Ahh even worse then, it's synchronous. May be worth digging into what the library / autogenerated code is doing and simplifying it.  For example, if you know what data to send, and expect to receive, after the first byte, precalculate that before the next interrupt arrives (while the first is still transmitting), then strip the second interrupt down as thin as possible.  If they're the same interrupt, it may be hard to avoid overhead while branching to different paths -- compilers tend to store everything they need at the top of the function, regardless of whether it's used that time or not -- at which point an assembler solution may be necessary.  Unless you're heavily invested in making this project go fast, try to avoid assembler.  :)  (Do take the time to learn the instruction set, though -- inspect the compiler's output and make sure it's doing what you intend it to do.)

On AVR for example, it's easy enough to do a ~60 cycle interrupt, with GCC.  I don't know what your SoC is capable of but I'd be surprised if it needed quite that many cycles just for starting the interrupt.

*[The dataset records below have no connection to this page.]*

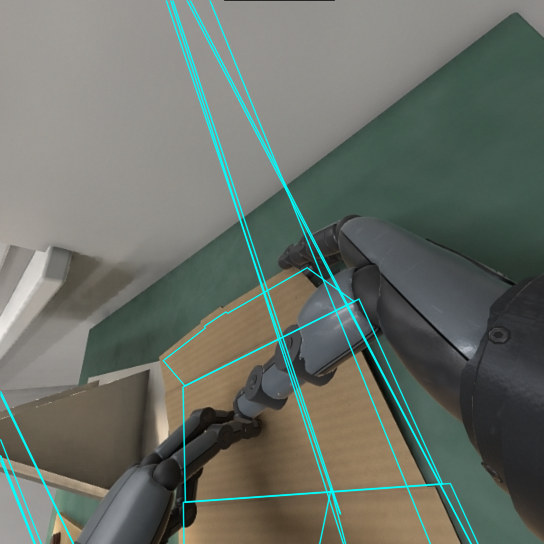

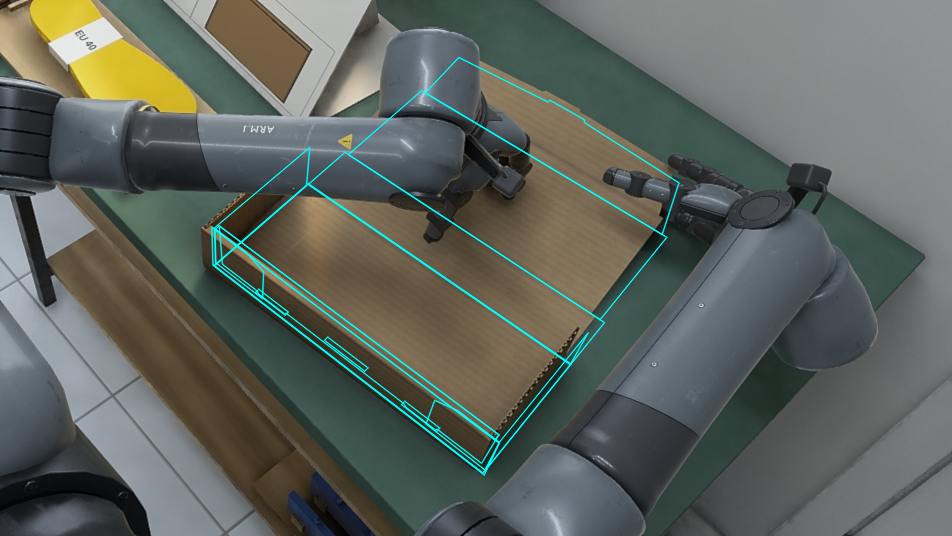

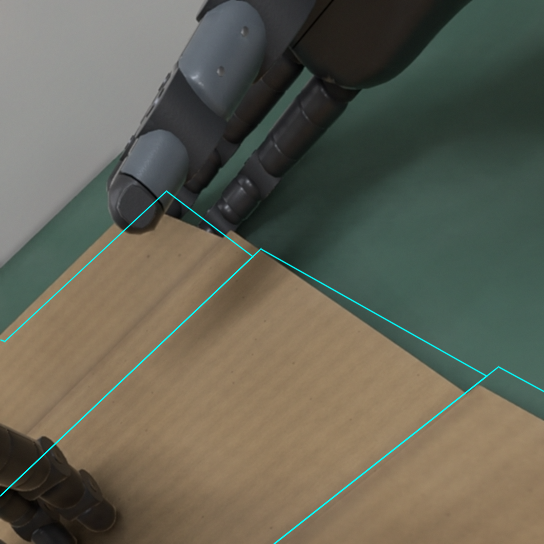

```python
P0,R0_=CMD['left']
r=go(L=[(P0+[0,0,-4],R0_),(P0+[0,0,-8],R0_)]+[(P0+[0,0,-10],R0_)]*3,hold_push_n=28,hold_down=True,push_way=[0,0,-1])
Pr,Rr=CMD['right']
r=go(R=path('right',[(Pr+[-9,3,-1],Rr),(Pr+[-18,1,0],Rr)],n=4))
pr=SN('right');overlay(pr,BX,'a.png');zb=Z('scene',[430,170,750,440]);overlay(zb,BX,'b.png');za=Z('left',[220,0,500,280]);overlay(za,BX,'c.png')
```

Which, historical note, the 8086 needed almost that much (hundreds) for a complete interrupt cycle -- besides being slow as molasses to begin with (lots of cycles per instruction -- microcoded architecture), an interrupt cycle had to perform about eight words (16 bits/word) of memory access, plus fetching the instructions themselves.  The interrupt itself took something like 120 cycles (while a FAR CALL took merely 80).  Even worse if you had an 8088, the 8-bit bus version of the 8086 (so it needed twice as many bus cycles besides, and your average system had several cycles of wait state to access DRAM).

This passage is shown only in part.